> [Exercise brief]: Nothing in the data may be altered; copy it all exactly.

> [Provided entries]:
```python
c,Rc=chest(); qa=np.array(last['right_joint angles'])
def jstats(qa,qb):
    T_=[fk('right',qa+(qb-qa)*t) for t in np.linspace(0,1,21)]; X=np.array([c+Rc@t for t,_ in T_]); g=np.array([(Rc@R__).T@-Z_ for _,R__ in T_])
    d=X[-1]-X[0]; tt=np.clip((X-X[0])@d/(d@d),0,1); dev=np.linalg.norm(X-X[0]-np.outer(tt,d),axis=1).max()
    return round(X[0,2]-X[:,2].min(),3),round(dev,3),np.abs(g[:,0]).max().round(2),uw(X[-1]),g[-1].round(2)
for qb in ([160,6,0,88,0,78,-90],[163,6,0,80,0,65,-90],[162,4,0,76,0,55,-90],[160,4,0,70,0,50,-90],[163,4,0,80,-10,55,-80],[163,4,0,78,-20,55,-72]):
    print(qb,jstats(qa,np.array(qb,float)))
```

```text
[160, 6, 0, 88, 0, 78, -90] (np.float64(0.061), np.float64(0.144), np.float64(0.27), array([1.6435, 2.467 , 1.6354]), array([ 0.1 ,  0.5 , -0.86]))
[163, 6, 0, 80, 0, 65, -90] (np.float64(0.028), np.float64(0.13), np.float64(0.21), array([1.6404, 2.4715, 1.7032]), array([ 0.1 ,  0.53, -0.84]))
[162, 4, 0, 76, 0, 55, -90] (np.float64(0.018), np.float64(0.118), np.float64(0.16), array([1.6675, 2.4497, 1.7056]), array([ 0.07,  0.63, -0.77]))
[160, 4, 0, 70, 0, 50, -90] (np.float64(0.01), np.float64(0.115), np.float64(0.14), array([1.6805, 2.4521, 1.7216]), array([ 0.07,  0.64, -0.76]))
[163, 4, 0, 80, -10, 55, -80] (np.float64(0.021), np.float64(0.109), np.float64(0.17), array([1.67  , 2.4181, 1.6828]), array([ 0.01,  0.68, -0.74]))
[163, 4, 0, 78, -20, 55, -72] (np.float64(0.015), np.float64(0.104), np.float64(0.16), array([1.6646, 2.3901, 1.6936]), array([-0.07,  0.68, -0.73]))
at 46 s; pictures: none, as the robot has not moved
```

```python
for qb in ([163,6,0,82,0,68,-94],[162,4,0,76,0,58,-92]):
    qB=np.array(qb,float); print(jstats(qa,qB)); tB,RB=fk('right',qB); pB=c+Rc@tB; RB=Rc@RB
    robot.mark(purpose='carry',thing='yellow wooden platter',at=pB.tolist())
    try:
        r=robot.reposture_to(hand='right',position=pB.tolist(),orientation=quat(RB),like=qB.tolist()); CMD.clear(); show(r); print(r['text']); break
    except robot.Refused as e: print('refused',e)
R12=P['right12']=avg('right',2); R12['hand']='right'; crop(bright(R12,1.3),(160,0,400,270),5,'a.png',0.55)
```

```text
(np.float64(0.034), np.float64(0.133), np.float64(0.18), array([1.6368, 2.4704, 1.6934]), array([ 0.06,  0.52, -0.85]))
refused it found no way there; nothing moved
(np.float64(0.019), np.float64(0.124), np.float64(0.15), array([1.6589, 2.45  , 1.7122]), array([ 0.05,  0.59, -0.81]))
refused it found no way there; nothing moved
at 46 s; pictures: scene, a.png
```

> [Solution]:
```python
c,Rc=chest(); qa=np.array(last['right_joint angles'])
def jstats(qa,qb):
    T_=[fk('right',qa+(qb-qa)*t) for t in np.linspace(0,1,21)]; X=np.array([c+Rc@t for t,_ in T_]); g=np.array([(Rc@R__).T@-Z_ for _,R__ in T_])
    d=X[-1]-X[0]; tt=np.clip((X-X[0])@d/(d@d),0,1); dev=np.linalg.norm(X-X[0]-np.outer(tt,d),axis=1).max()
    return round(X[0,2]-X[:,2].min(),3),round(dev,3),np.abs(g[:,0]).max().round(2),uw(X[-1]),g[-1].round(2)
for qb in ([160,6,0,88,0,78,-90],[163,6,0,80,0,65,-90],[162,4,0,76,0,55,-90],[160,4,0,70,0,50,-90],[163,4,0,80,-10,55,-80],[163,4,0,78,-20,55,-72]):
    print(qb,jstats(qa,np.array(qb,float)))
```

```text
[160, 6, 0, 88, 0, 78, -90] (np.float64(0.061), np.float64(0.144), np.float64(0.27), array([1.6435, 2.467 , 1.6354]), array([ 0.1 ,  0.5 , -0.86]))
[163, 6, 0, 80, 0, 65, -90] (np.float64(0.028), np.float64(0.13), np.float64(0.21), array([1.6404, 2.4715, 1.7032]), array([ 0.1 ,  0.53, -0.84]))
[162, 4, 0, 76, 0, 55, -90] (np.float64(0.018), np.float64(0.118), np.float64(0.16), array([1.6675, 2.4497, 1.7056]), array([ 0.07,  0.63, -0.77]))
[160, 4, 0, 70, 0, 50, -90] (np.float64(0.01), np.float64(0.115), np.float64(0.14), array([1.6805, 2.4521, 1.7216]), array([ 0.07,  0.64, -0.76]))
[163, 4, 0, 80, -10, 55, -80] (np.float64(0.021), np.float64(0.109), np.float64(0.17), array([1.67  , 2.4181, 1.6828]), array([ 0.01,  0.68, -0.74]))
[163, 4, 0, 78, -20, 55, -72] (np.float64(0.015), np.float64(0.104), np.float64(0.16), array([1.6646, 2.3901, 1.6936]), array([-0.07,  0.68, -0.73]))
at 46 s; pictures: none, as the robot has not moved
```

```python
for qb in ([163,6,0,82,0,68,-94],[162,4,0,76,0,58,-92]):
    qB=np.array(qb,float); print(jstats(qa,qB)); tB,RB=fk('right',qB); pB=c+Rc@tB; RB=Rc@RB
    robot.mark(purpose='carry',thing='yellow wooden platter',at=pB.tolist())
    try:
        r=robot.reposture_to(hand='right',position=pB.tolist(),orientation=quat(RB),like=qB.tolist()); CMD.clear(); show(r); print(r['text']); break
    except robot.Refused as e: print('refused',e)
R12=P['right12']=avg('right',2); R12['hand']='right'; crop(bright(R12,1.3),(160,0,400,270),5,'a.png',0.55)
```

```text
(np.float64(0.034), np.float64(0.133), np.float64(0.18), array([1.6368, 2.4704, 1.6934]), array([ 0.06,  0.52, -0.85]))
refused it found no way there; nothing moved
(np.float64(0.019), np.float64(0.124), np.float64(0.15), array([1.6589, 2.45  , 1.7122]), array([ 0.05,  0.59, -0.81]))
refused it found no way there; nothing moved
at 46 s; pictures: scene, a.png
```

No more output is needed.